Any statement of a witness made out of court, orally *269 or in writing, if contradictory of a material part of his testimony, may be, if properly proven, introduced in evidence, not as substantive proof of the truth of such statement, but as tending to discredit him. If it is sought to prove the expression of an opinion inconsistent with the testimony, it is enough if the opinion is so incompatible with the facts testified to by the witness that an honest mind knowing the facts would not be likely to entertain the opinion. Repugnant statements or contraries cannot be true and the fact that the witness has made them tends to show that he is untrustworthy through carelessness, an uncertain memory or dishonesty. Nor need there be a direct and positive contradiction. It is enough that the testimony and the statements are inconsistent and tend to prove differing facts.

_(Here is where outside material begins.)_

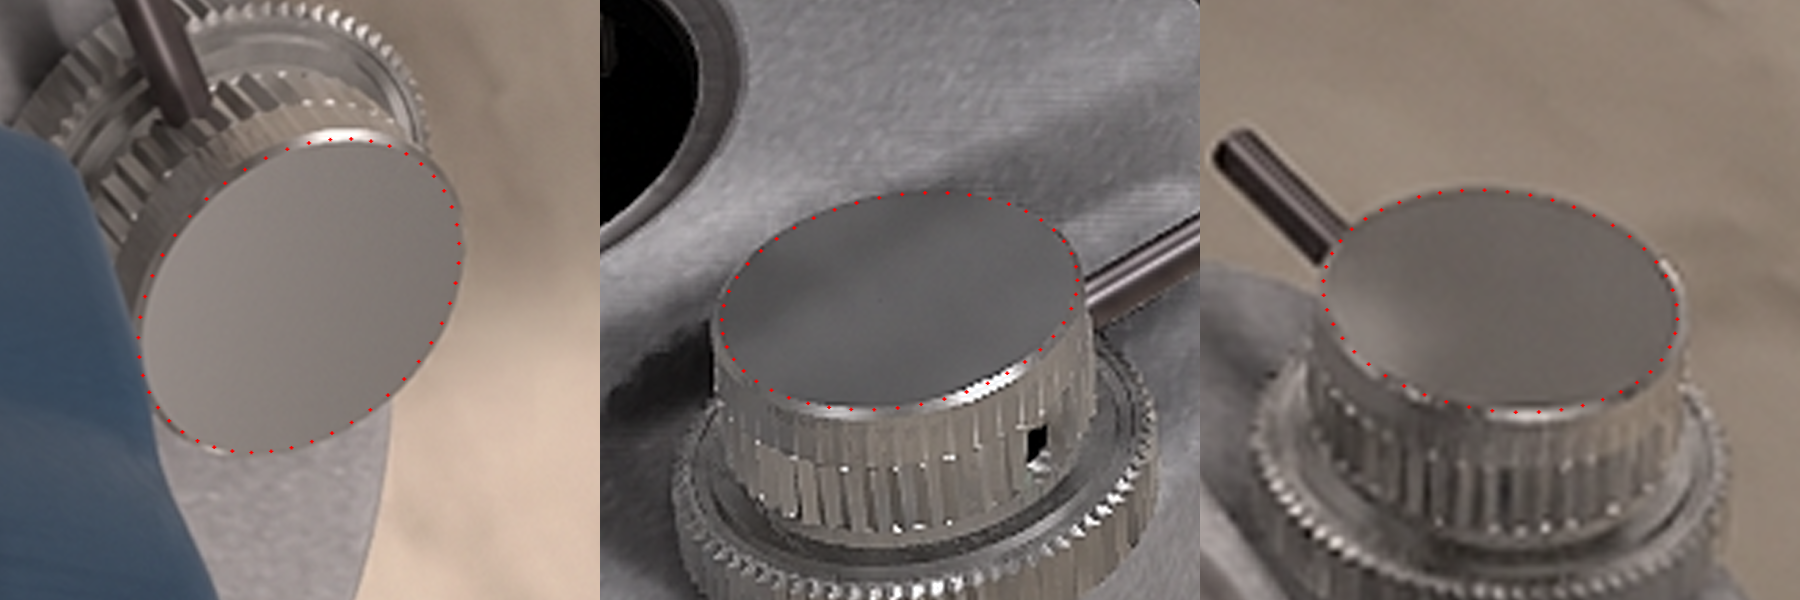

A witness cannot be impeached by statements alleged to have been made by him before or after he has testified until he has been adequately warned by the cross-examination that those statements will be later offered against him and thus he or the party calling him be enabled to correct the testimony given or prepare a denial or an explanation of the statements. In case the statements are oral, the warning is given by asking the witness, in substance and effect, if he did not at a given time and place in the presence of or to a person or persons specified make the alleged contradictory statements. (Patchin v. Astor Mut. Ins.Co.,
Under the rules we have stated, the trial court erred in excluding from evidence the offered statement upon the ground that it was incompetent or that the witness had said that he did not read it. The objection and the ruling show that it was not excluded because offered out of the proper order of proof.
The judgment should be reversed and a new trial granted, with costs to abide the event.
CULLEN, Ch. J., GRAY, HAIGHT, WERNER and CHASE, JJ., concur; WILLARD BARTLETT, J., absent.
Judgment reversed, etc.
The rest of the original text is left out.